Doctor Husainey had swapped his recorder for a blood pressure band.  He wrapped it roughly around Eve’s arm, and shrugged his shoulders.  “I’m sorry Eve,” he said, pumping the ring tight, “it just comes with the territory, you know? “  The band tense, he looked over to read the result and gave a quick nod. “No headaches?”

“Nope.”

The doctor grabbed the shoulders of her gown and ripped them down.  What was the point?  Did he think it was somehow more dignifying to have a cheap piece of blue material unceremoniously ripped off than for her to just strip naked in the first place?  Once someone’s seen inside your head, you’re pretty much laid bare anyway. 

Husainey had mapped every inch of her cortex.  Had poked at the insides or her skull with electrodes.  At this point, clothing was nothing more than a social formality.

After feeling around her breasts and stomach.  Doctor Husainey giggled like a schoolboy.  “It’s just all so random, you know?  I mean, why you?”  For a scientist, he had a decent philosophical streak.

“Why the thirty seven others?” Eve encouraged.

“We’re thinking now you’re all just amateurs.” He rustled through his slew of illegible findings.  “Just figuring out what you’re really capable of, still clumsy with your synapse.  Like toddlers.”

Eve sat up, not bothering to cover herself with the flimsy remains of her gown.  “Does that mean I get a lollipop?”

Husainey shook his head.  “We’ll have answers in the near future, I believe.”
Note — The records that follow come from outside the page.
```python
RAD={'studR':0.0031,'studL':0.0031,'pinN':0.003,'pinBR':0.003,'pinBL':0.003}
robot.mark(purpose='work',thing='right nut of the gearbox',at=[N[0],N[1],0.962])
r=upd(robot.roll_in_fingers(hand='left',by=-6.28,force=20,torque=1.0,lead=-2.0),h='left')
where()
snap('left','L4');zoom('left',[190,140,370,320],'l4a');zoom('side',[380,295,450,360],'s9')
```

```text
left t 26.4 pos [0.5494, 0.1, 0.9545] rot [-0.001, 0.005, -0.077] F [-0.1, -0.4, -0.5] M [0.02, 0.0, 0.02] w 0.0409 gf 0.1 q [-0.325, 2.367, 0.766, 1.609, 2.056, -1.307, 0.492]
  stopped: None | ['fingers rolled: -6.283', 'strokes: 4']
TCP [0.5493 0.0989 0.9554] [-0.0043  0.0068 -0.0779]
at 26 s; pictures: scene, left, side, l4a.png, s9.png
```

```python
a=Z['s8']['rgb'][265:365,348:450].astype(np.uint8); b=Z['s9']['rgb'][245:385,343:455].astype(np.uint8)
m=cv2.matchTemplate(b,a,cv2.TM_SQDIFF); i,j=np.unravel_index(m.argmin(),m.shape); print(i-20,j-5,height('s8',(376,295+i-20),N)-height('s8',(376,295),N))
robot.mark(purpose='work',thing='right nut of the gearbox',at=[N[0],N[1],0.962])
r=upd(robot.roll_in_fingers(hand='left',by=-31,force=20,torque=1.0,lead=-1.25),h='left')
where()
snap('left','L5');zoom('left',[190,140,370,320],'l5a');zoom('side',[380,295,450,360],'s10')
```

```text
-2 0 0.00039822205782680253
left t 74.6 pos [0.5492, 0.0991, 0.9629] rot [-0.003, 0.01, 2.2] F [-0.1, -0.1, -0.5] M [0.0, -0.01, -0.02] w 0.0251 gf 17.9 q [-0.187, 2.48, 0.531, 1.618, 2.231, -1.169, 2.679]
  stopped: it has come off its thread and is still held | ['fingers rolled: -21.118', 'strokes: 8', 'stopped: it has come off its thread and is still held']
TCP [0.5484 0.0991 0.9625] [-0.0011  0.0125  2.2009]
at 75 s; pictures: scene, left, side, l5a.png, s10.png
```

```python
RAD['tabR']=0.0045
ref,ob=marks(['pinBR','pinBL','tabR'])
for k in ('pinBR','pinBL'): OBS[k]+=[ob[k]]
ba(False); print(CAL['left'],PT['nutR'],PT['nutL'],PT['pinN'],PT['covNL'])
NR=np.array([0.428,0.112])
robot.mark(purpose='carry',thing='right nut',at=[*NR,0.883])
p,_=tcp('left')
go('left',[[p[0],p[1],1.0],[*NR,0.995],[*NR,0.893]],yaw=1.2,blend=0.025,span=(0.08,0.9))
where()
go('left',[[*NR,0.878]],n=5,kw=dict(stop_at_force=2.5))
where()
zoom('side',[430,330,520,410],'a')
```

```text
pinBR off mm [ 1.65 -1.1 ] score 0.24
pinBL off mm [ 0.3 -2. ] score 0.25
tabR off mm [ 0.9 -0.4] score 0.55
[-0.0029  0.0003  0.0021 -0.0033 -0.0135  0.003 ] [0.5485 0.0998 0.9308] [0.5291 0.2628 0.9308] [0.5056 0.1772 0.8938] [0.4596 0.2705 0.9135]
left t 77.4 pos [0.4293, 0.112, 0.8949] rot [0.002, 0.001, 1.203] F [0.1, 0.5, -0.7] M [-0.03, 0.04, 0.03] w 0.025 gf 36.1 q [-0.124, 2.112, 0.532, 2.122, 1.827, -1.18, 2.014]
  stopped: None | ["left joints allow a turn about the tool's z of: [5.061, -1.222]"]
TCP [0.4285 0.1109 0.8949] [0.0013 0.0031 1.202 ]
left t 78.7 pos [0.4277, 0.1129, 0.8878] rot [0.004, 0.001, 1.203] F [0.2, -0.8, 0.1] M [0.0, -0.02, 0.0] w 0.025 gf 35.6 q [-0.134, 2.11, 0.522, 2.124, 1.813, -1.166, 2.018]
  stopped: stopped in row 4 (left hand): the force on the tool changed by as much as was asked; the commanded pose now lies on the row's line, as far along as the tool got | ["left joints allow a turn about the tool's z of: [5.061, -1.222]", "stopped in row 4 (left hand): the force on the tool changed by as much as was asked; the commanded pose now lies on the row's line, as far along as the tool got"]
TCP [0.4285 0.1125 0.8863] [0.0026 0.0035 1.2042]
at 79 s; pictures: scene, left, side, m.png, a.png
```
“You should come by my office sometime, Doctor.  It’s light, breezy.  Not suppressive, like this place you’ve got here.  I’ve got nice chairs.  And a sign over the door, the first thing my clients see when they walk in. “

He looked up from his notes.  “What does it say?

Eve stood up and opened the blinds uninvited, squinting in the late afternoon sun. 

“Peace lies in the past.”  

2 Responses to “WIP”

  1. Leah Says:

    Yup, definitely a draft. :)

    As always, I’m amazed at the tone you set in your stories. You always seem to be able to balance the fantasy elements with real life reactions impeccably well. People are capable of doing astounding things, but the protagonist never really sees them that way, ’cause life is messed up and throws all kinds of crap at you and you adjust or you die/go mad.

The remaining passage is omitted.